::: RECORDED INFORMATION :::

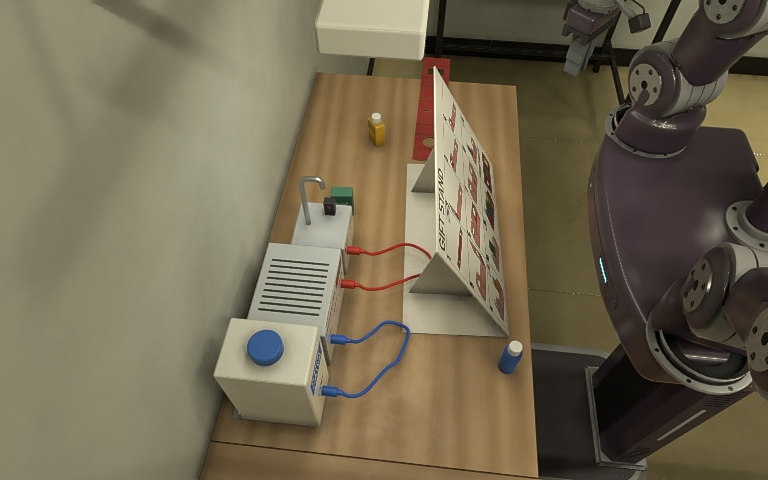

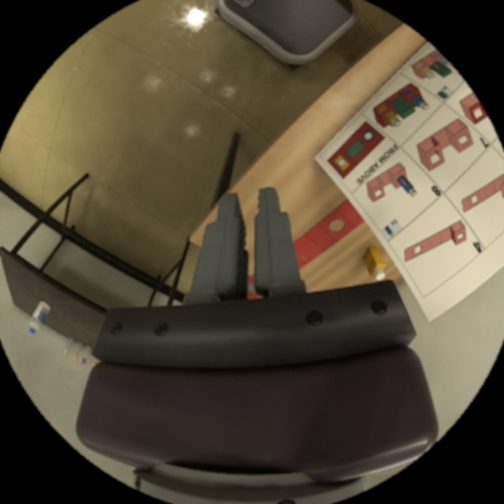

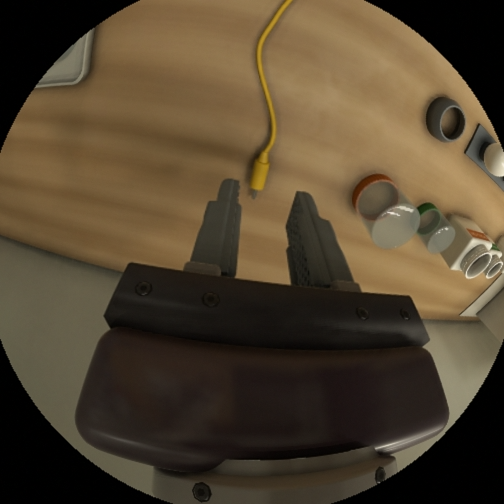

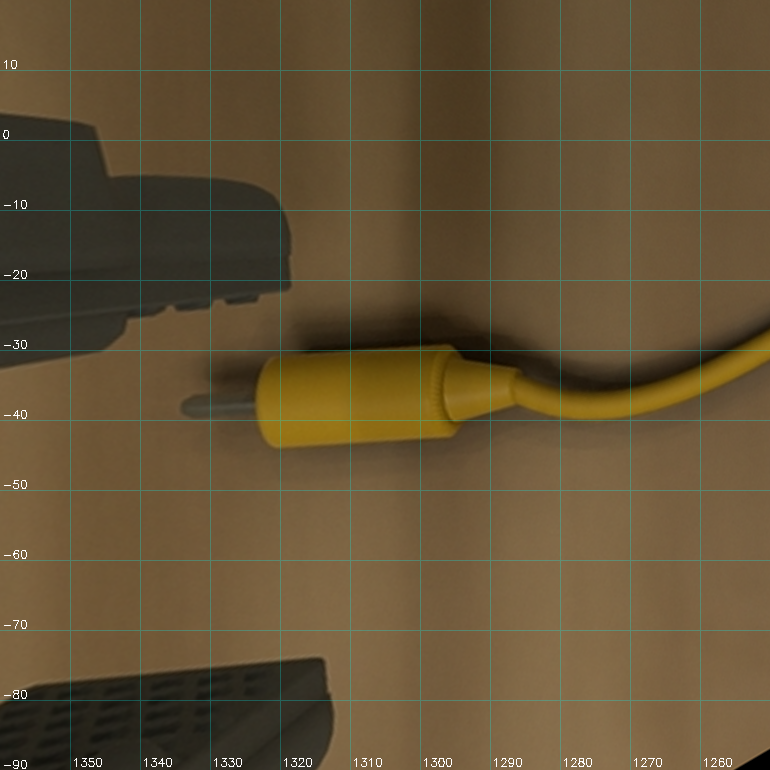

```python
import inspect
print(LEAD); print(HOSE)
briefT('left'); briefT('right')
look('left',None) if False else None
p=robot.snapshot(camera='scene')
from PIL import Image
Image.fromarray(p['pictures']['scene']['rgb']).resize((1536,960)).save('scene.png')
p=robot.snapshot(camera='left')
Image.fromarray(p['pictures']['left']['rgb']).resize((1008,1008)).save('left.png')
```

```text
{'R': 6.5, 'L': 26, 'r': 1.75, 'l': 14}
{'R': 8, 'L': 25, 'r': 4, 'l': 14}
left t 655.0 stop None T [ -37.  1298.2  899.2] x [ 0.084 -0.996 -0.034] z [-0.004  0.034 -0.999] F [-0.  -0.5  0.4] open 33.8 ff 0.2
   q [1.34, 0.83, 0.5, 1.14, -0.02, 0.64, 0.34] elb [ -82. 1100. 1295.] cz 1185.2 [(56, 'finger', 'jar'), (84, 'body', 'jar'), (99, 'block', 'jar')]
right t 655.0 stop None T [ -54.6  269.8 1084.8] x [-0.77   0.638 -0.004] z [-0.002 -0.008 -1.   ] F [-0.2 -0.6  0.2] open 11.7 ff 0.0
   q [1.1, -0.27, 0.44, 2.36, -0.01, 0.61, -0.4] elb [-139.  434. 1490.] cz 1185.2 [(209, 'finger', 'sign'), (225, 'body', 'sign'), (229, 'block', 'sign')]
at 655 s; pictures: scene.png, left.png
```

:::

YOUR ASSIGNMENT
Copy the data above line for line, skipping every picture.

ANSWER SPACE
```python
import inspect
print(LEAD); print(HOSE)
briefT('left'); briefT('right')
look('left',None) if False else None
p=robot.snapshot(camera='scene')
from PIL import Image
Image.fromarray(p['pictures']['scene']['rgb']).resize((1536,960)).save('scene.png')
p=robot.snapshot(camera='left')
Image.fromarray(p['pictures']['left']['rgb']).resize((1008,1008)).save('left.png')
```

```text
{'R': 6.5, 'L': 26, 'r': 1.75, 'l': 14}
{'R': 8, 'L': 25, 'r': 4, 'l': 14}
left t 655.0 stop None T [ -37.  1298.2  899.2] x [ 0.084 -0.996 -0.034] z [-0.004  0.034 -0.999] F [-0.  -0.5  0.4] open 33.8 ff 0.2
   q [1.34, 0.83, 0.5, 1.14, -0.02, 0.64, 0.34] elb [ -82. 1100. 1295.] cz 1185.2 [(56, 'finger', 'jar'), (84, 'body', 'jar'), (99, 'block', 'jar')]
right t 655.0 stop None T [ -54.6  269.8 1084.8] x [-0.77   0.638 -0.004] z [-0.002 -0.008 -1.   ] F [-0.2 -0.6  0.2] open 11.7 ff 0.0
   q [1.1, -0.27, 0.44, 2.36, -0.01, 0.61, -0.4] elb [-139.  434. 1490.] cz 1185.2 [(209, 'finger', 'sign'), (225, 'body', 'sign'), (229, 'block', 'sign')]
at 655 s; pictures: scene.png, left.png
```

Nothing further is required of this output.